Carte thermique de Genève en été à l’horizon 2020-2049 | SITG

Fournaise en ville, quelles solutions pour quelques degrés de moins?

60% de la population sera urbaine à l'horizon 2030. Mais avec le changement climatique, les températures estivales des villes tempérées tutoient désormais celles des déserts du Far West. Quelles solutions pour rafraîchir ces rues en surchauffe? Comment perdre quelques précieux degrés? Tour d'horizon... et avantage aux low techs.

Avec les canicules, nos étés sont devenus meurtriers. Rien qu’en 2015, deuxième été le plus chaud de Suisse, 800 personnes sont décédées des suites des fortes températures, selon MétéoSuisse. La plupart étaient des personnes âgées vivant en ville.
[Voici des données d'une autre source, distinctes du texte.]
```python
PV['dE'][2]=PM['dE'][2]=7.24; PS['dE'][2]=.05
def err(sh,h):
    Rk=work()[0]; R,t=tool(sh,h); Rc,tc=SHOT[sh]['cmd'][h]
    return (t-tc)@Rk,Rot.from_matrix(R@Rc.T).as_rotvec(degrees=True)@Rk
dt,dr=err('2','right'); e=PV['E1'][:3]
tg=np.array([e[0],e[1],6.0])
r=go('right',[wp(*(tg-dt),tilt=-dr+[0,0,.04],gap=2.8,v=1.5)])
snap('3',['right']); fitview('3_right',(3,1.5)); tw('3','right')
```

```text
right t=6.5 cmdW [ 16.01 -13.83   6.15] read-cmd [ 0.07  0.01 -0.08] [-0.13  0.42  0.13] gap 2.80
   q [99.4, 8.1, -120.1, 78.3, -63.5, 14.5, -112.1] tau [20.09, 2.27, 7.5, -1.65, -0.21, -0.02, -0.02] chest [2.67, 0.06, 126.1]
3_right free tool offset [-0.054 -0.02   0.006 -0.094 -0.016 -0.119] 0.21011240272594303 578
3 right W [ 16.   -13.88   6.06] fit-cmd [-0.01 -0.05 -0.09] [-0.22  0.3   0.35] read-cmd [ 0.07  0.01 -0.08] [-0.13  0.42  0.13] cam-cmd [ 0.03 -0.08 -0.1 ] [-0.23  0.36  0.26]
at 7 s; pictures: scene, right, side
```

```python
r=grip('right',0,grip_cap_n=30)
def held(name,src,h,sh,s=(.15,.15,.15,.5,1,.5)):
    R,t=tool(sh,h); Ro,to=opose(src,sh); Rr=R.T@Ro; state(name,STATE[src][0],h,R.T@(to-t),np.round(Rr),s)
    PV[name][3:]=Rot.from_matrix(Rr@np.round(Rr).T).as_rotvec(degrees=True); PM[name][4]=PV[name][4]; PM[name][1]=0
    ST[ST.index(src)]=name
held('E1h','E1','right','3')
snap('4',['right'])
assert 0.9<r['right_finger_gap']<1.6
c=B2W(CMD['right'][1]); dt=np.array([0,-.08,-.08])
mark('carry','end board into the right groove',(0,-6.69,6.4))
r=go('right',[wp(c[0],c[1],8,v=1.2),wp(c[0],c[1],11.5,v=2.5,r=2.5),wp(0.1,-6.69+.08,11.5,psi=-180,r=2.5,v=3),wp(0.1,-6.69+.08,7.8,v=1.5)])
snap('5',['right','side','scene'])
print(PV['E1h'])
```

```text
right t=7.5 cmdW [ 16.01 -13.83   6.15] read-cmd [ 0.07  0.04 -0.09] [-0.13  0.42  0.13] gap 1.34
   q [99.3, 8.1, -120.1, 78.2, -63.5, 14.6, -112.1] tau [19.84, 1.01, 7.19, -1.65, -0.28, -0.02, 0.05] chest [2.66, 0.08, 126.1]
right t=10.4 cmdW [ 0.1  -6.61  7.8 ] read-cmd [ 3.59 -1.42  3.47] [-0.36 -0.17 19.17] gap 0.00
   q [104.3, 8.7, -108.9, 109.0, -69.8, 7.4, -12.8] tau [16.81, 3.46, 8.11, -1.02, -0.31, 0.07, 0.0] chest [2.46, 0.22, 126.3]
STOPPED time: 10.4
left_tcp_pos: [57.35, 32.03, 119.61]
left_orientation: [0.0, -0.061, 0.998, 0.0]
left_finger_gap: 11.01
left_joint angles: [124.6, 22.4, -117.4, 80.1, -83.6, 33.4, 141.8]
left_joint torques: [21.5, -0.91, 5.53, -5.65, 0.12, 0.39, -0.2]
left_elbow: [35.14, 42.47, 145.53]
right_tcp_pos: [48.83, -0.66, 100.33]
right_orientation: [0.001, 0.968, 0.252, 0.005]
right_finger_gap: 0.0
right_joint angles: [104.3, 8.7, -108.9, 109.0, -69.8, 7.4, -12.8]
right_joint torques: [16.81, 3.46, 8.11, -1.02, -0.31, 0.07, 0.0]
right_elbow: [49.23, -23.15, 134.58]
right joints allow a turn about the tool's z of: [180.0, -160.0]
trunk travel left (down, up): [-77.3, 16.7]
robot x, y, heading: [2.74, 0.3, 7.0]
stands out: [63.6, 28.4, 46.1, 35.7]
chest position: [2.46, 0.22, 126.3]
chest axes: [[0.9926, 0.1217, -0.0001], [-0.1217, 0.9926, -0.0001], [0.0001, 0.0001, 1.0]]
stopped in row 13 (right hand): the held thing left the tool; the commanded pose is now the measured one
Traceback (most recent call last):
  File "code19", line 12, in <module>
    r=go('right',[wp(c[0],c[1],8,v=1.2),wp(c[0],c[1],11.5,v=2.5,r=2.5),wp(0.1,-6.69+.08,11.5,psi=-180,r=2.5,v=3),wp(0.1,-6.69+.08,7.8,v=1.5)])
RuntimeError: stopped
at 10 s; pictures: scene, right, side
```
Car villes et campagnes ne sont pas égales: dans les cités denses et peu végétalisées, le rayonnement solaire est emmagasiné par des matériaux qui stockent la chaleur, comme le béton, le ciment ou l’asphalte, et la restituent la nuit, lorsque la température ambiante diminue. Résultat: les températures nocturnes ne peuvent baisser suffisamment, et rebelote le jour suivant. La fournaise s’installe.

Le phénomène porte un nom: îlot de chaleur urbain (ICU). C’est à Luke Howard, un pharmacien britannique féru de météorologie du 19e siècle, également connu pour ses contributions à la nomenclature moderne des nuages, qu’on doit sa découverte. Le savant a consacré des années entières à relever les températures à Londres, sa banlieue et sa campagne. Le constat: les villes sont plus chaudes, un effet d’autant plus prononcé la nuit. Autrement dit, les villes, par leur étendue, leur densité et leurs activités — à l’époque de Howard, l’industrie et le chauffage domestique, aujourd’hui, les véhicules motorisés et les climatiseurs— ont accidentellement créé leurs propres microclimats.